Saturday, April 21, 2018
Politics

Marco Rubio passed over for VP but benefited from exposure

WASHINGTON — By repeatedly playing down the speculation and hype around him, U.S. Sen. Marco Rubio executed a time-honored strategy of the veepstakes: Never let them see how much you want it.

Mitt Romney on Saturday passed over Rubio and named Wisconsin Rep. Paul Ryan as his vice presidential running mate, opting for another young conservative star who is the architect of a plan that would dramatically reshape government and Medicare.

"Throughout his life, Mitt Romney has made great decisions, and choosing Paul Ryan as his running mate is a truly inspired choice," Rubio said. He said Ryan is a "courageous reformer who understands our nation's challenges, has proposed bold policy solutions to solve them, and has shown the courage to stand up to President Obama and other Washington politicians trying to tear him down."

Rubio, who repeatedly downplayed his prospects despite widespread media speculation, benefited immensely nonetheless. The ambitious Floridian is now spared the intense scrutiny and pressures of a national campaign.

He has four years left in his first Senate term — ending, coincidentally, the next time the White House is up for grabs.

Months of attention in the national news have helped Rubio build his profile and sell copies of his memoir about growing up as the son of Cuban immigrants.

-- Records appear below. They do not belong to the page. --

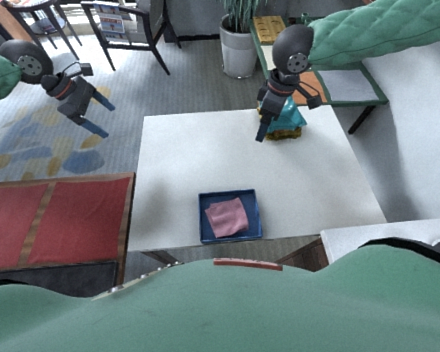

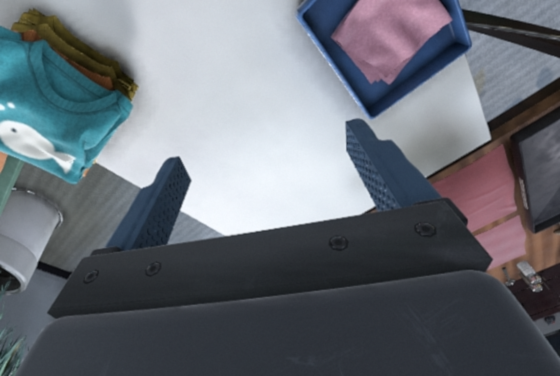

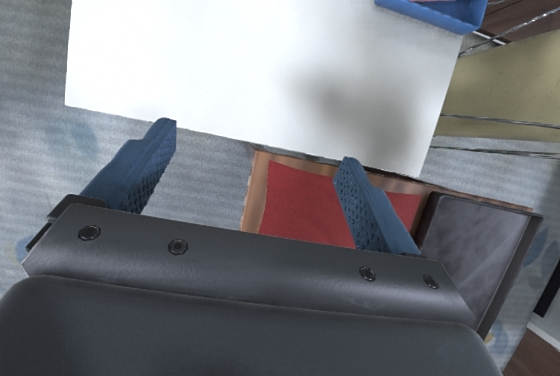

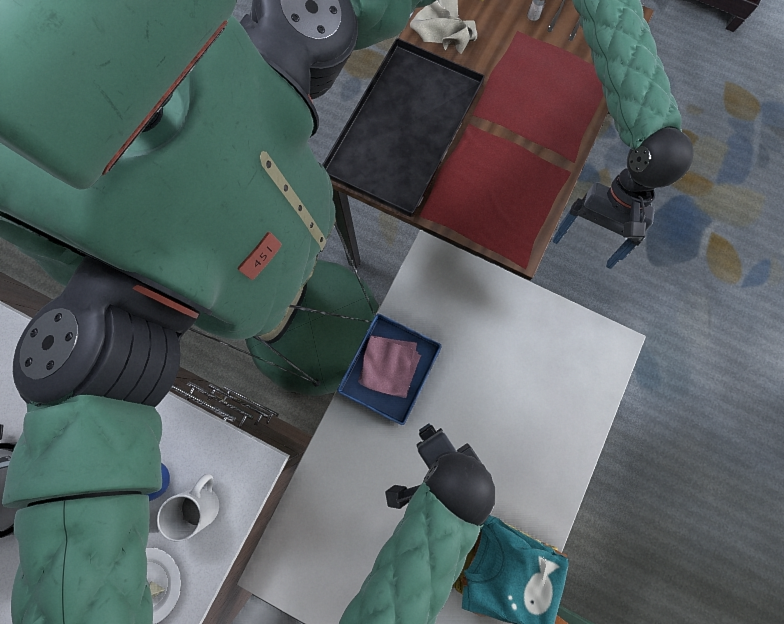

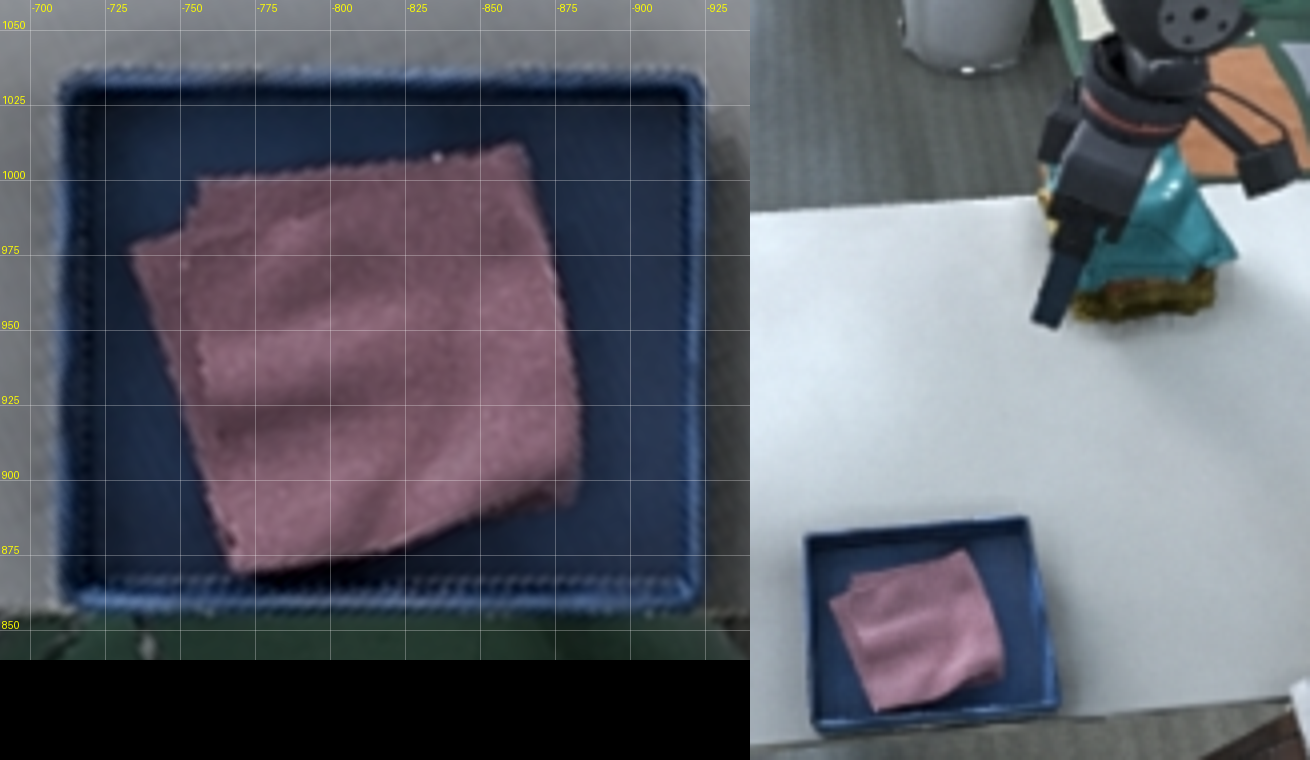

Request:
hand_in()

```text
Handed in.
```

He is expected to campaign for Romney across the country in the coming weeks and will join him on a bus tour through Florida on Monday. On Wednesday, Rubio will raise money for Romney in San Antonio, Texas.

Rubio was an attractive candidate. He is a new face in the Republican Party who straddles the establishment and the tea party, a gifted speaker with a compelling backstory. He is Hispanic and Republicans seek a greater appeal among Latino voters.

At the same time, Rubio presented challenges for Romney. He is 41 years old and is only two years into his first Senate term (though he served nine years in the Florida House, two as speaker). One of the main questions presidential nominees ask of their VP is, "Could this person step in as president?"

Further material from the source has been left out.